In theory, the puzzle would lead them to him. Should he be worried about that? He’d assumed that his puzzle was impossible, yet they seemed to be making progress with it. Should he be frightened that the FBI would try to arrest him, would put him up in front of a court and accuse him of being some kind of monster?
No, he didn’t think so. For one thing, the louder the world shouted about what he’d done, the more attention his perfect puzzle gained. Even as they caught him, they would be providing him with exactly the kind of publicity that he’d been hoping for when he sent the puzzle to the journalist.

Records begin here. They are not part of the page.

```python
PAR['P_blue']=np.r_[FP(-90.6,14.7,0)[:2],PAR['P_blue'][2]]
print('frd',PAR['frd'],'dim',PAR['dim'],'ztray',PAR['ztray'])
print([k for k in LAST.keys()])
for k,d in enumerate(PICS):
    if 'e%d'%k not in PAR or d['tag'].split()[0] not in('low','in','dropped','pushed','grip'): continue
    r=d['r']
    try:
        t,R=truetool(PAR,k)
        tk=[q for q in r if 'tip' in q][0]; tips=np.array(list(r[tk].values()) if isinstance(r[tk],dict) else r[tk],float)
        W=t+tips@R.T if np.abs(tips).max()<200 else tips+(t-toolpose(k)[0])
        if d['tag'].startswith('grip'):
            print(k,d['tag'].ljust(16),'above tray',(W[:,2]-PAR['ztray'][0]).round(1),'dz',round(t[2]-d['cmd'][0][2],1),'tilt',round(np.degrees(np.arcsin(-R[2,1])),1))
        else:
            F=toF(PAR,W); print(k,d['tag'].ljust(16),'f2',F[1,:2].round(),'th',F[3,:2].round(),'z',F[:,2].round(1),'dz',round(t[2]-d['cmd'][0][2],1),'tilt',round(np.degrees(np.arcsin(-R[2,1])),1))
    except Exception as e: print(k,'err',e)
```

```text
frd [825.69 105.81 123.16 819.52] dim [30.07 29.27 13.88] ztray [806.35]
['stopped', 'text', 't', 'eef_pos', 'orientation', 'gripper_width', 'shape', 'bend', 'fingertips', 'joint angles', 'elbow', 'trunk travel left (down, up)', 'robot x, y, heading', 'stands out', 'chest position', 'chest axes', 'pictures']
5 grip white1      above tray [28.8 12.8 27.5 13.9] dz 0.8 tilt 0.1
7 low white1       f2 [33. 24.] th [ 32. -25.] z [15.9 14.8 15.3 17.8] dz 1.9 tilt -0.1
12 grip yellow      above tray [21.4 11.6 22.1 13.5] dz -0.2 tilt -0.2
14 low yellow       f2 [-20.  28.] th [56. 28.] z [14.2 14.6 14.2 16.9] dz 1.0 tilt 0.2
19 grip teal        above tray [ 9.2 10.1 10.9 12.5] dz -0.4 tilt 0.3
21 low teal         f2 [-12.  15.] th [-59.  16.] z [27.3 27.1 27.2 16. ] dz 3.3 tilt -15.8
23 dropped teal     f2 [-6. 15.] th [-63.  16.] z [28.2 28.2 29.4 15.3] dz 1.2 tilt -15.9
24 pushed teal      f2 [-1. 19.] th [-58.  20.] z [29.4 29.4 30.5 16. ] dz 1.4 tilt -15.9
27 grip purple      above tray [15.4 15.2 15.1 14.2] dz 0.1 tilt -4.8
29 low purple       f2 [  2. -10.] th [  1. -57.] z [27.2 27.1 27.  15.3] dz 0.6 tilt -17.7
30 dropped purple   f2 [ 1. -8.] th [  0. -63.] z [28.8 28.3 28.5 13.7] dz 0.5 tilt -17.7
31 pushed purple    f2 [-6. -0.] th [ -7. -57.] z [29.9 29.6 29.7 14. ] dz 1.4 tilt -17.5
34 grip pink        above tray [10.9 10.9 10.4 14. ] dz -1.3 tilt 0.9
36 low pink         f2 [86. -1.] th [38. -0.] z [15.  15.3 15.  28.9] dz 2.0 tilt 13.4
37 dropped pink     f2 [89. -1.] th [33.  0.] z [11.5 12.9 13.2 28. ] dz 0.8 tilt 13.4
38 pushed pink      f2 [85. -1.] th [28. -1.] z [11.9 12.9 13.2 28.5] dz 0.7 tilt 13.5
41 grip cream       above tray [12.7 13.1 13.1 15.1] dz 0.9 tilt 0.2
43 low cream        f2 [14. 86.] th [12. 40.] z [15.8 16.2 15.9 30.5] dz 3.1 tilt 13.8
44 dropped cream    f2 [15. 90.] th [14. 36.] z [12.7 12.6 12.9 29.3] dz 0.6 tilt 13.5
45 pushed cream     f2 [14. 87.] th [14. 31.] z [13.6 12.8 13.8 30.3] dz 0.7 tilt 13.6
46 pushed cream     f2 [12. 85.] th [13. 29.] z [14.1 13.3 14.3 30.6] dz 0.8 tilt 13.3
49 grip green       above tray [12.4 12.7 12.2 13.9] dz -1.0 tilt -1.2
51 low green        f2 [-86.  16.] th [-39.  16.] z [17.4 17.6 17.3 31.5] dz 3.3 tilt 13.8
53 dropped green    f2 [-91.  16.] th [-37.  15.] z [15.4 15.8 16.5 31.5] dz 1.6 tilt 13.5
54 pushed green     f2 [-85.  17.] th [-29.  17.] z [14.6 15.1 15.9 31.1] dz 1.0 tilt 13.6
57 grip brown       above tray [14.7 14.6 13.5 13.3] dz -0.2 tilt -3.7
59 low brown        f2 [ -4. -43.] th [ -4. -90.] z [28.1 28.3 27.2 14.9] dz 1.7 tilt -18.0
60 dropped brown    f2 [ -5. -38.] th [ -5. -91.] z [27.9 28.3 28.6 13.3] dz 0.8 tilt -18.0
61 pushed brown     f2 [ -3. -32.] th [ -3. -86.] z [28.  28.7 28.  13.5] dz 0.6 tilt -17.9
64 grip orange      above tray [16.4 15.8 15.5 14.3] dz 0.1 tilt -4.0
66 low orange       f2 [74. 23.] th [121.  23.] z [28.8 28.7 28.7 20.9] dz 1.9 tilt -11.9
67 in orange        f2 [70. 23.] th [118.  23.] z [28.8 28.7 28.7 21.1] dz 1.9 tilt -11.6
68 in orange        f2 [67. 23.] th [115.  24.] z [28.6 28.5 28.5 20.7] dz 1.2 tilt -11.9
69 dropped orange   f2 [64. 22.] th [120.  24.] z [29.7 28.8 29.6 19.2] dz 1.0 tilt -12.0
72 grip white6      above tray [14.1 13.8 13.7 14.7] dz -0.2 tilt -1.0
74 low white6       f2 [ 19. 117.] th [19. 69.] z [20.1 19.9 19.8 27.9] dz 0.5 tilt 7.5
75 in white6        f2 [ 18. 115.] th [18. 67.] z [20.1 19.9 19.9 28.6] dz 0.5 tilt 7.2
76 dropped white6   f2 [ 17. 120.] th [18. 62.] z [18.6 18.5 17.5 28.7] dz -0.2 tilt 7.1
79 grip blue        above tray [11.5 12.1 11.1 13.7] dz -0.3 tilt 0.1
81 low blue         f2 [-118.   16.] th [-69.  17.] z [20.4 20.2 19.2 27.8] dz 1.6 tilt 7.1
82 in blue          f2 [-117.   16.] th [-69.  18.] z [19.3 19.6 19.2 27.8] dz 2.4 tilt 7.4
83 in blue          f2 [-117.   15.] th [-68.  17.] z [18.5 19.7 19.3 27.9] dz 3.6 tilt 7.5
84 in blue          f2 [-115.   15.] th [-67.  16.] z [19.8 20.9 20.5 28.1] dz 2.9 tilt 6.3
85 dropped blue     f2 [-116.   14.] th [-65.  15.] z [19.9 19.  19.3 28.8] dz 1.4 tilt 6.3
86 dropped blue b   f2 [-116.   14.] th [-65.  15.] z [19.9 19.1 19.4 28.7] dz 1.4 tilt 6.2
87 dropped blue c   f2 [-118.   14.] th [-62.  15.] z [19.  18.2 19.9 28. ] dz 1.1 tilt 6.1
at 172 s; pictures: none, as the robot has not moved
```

For another, if this game was to mean anything, then he had to play it fairly, at least for now. He couldn’t run any more than he could allow the FBI to simply smash their way inside with hammers and saws. That would be breaking the game, moving out from the beautiful, shared reality that they’d come to inhabit in pursuit of it.
Besides, he’d prepared one final layer for the possibility that they might reach him. He might not be strong or fast, but he would be ready for them when they came—ifthey came. Whoever solved the puzzle would try to come for him, and then the last act of the game would play out, leaving him as the victor.